Past them, Conan spotted Oz watching worriedly while keeping Pippa safely locked in a truck. Her screams of fury could probably have brought down the helicopter if necessary, but they may have also flattened every man on the ground. Conan almost smiled as Pippa whacked windows and raged and Oz kept clicking the electronic locks shut.
He supposed, if the helicopter was dangerous, Oz just had to let Pippa loose. If they ever planned another such exercise, he’d bring earplugs for his team.
Conan signaled that he and Dorrie were okay and returned to feeding her.
“Bo,” Dorrie insisted, grabbing the rest of the bar from her cousin and feeding herself. “Take me to him.”
Did that mean her brother—and maybe his—were in the helicopter? Conan glanced anxiously toward the demolished shed where the shooter had gone down. His team was cautiously emerging from their vehicles. The helicopter had landed closer, and the occupants were at the guardhouse already.
He recognized the tall, broad-shouldered man dragging the struggling shooter off the ground. Magnus was alive! Conan let the relief wash over him as his big, bad brother dangled the gunman like a human punching bag.

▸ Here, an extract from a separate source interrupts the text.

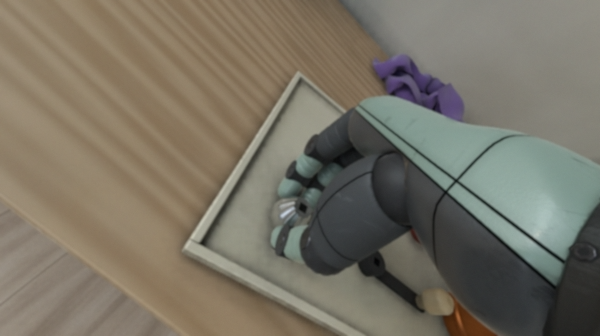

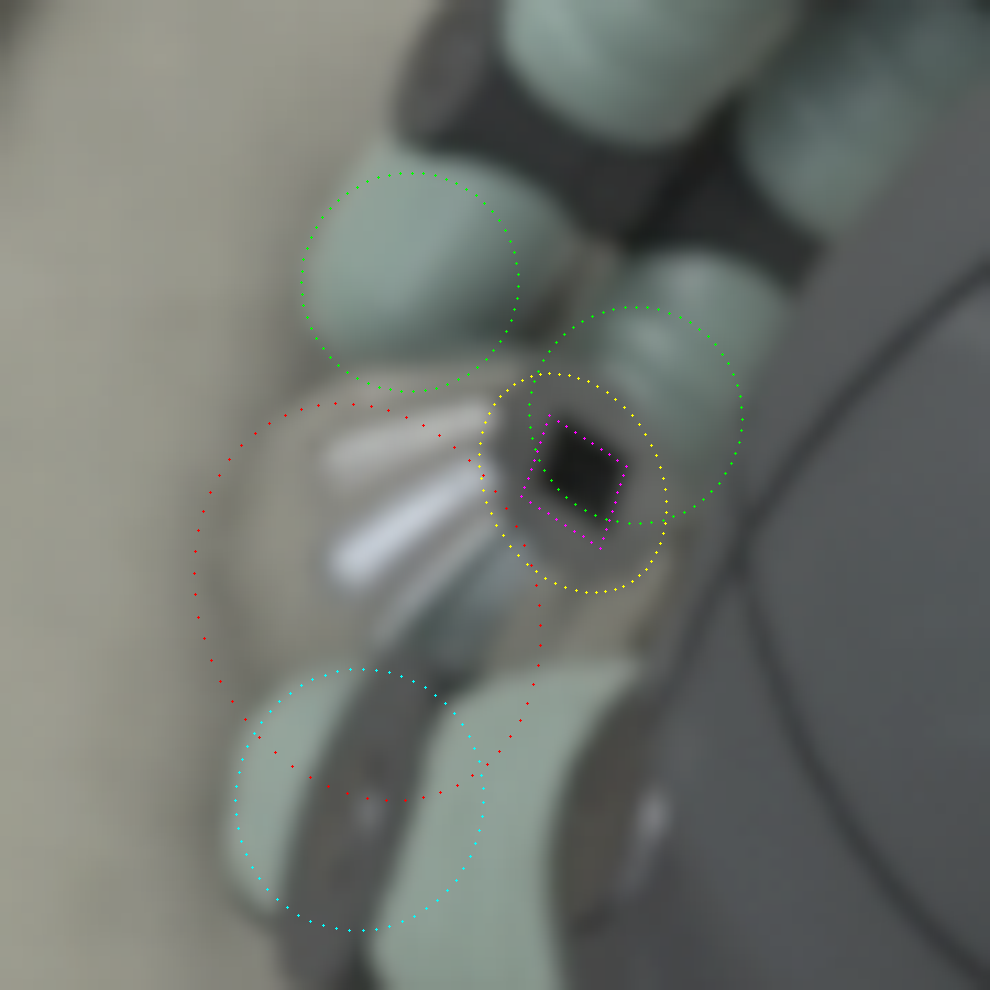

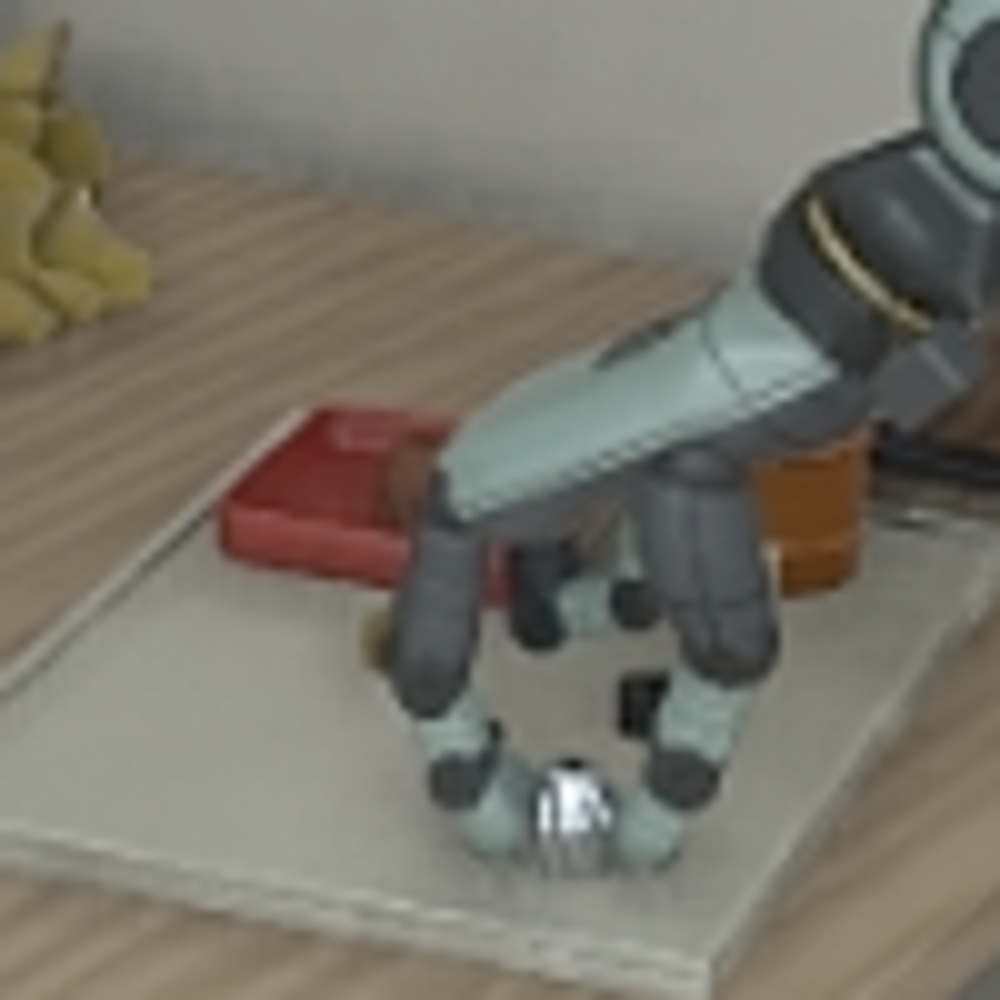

The more slender helicopter pilot plowed his fist into the shooter’s gut, and Conan exchanged a look with Francesca. She nodded in wordless agreement—reading his mind?—confirming the fist wielder was Bo.
The rest of Dorrie’s eccentric family took off at a run toward the helicopter.
“Go tell big brother the man he’s holding could be dead shortly, and he’d better get some questions answered first,” Conan suggested.
“With all that pent-up testosterone to release, do you think they’ll listen to me?” Francesca asked.
Since his entire team and Dorrie’s cousins were now circling the fight and cheering Bo on, Conan understood her concern.
“Tell Bo his little sister used dim mak for him, and he’d damned well better listen to her for a change.”
Francesca’s eyes widened but she rushed to convey the message.
In his arms, Dorrie glared at him. “You just told the world I murdered a man.”
“He’s still alive and kicking,” Conan said with unconcern. “Your brother will be blamed for his internal injuries if he dies. I dare you to try defending him with your guilty conscience in a court of law.”
She shook her head and closed her eyes. “I don’t know why I love you. You’re the most annoying creature who ever lived.”
Stunned, Conan merely hugged her closer.
She loved him? Obviously, she’d rattled her brains. She’d remember that he was completely unlovable once he got a steak in her.
***
Dorrie settled for a McDonald’s hamburger this time. There weren’t a lot of choices in the desert, and the local roadhouse had been too crowded and noisy by the time the team had descended upon it.
Bo kept hugging her, in between calls to Amy and the kids and their father and his superior officer. Dorrie hugged him back, if only to prove that he was real and that she wasn’t dreaming. He stank of kimchi and dirt and fuel, and she still couldn’t get enough of him.
Bo was back! She’d done it. She’d actually used her ability and done something right. Finally. If she wasn’t so wiped, she’d bounce up and down. Instead, she leaned against his shoulder and just absorbed his excited energy.
Conan had protected her with his life, covered her with his body to shield her from bullets. She sent him a surreptitious glance, but he was hiding behind his wrap-around shades again. She thought she’d told him she loved him, but she might have dreamed that. His proprietary grip on her hand didn’t mean he’d heard her.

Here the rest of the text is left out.